Um importante passo desse programa, que ainda não começou a fazer seus primeiros investimentos, foi dado em agosto passado, quando ocorreu o segundo leilão do Eco Invest Brasil, programa de hedge cambial do Tesouro Nacional, com foco em pastagens degradadas.

O leilão contemplou 10 bancos, somando R$ 16,5 bilhões em capital catalítico, recurso que sai por um custo mais baixo, geralmente oferecido por governos e instituições de fomento para acelerar projetos que exigem o chamado capital paciente, de longo prazo e que demora para dar retorno.

Os recursos são emprestados aos bancos a juro baixo, de 1%, e servirão para a restauração de cerca de 1,4 milhão de hectares, área equivalente a 9 vezes o tamanho da cidade de São Paulo.
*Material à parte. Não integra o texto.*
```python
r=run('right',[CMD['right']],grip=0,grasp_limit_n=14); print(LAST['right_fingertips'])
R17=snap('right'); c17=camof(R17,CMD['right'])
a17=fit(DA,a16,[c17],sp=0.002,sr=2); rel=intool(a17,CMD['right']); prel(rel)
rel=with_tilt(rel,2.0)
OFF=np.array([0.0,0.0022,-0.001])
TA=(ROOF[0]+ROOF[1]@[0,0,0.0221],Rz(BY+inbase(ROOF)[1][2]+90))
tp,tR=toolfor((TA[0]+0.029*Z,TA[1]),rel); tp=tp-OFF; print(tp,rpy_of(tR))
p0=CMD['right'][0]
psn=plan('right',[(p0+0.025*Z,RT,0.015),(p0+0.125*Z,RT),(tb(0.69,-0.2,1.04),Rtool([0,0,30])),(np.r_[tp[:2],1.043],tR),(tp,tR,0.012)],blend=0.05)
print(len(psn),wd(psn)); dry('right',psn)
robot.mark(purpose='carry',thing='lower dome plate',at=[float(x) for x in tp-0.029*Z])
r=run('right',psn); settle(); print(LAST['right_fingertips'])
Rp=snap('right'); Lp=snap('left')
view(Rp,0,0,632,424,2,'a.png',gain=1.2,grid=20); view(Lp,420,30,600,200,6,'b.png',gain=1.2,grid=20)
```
Entre as instituições contempladas pelo leilão, figuraram os maiores bancos do país, como Banco do Brasil, BNDES, BTG Pactual, Caixa e Bradesco, entre outras.

De acordo com as regras do certame, os bancos têm de alavancar em pelo menos 1,5 vez o recurso conseguido junto ao governo.

Assim, considerando os números do leilão do Eco Invest e a entrada de novos recursos, a expectativa é de um investimento total de R$ 30,2 bilhões, que serão desembolsados entre este ano e 2027.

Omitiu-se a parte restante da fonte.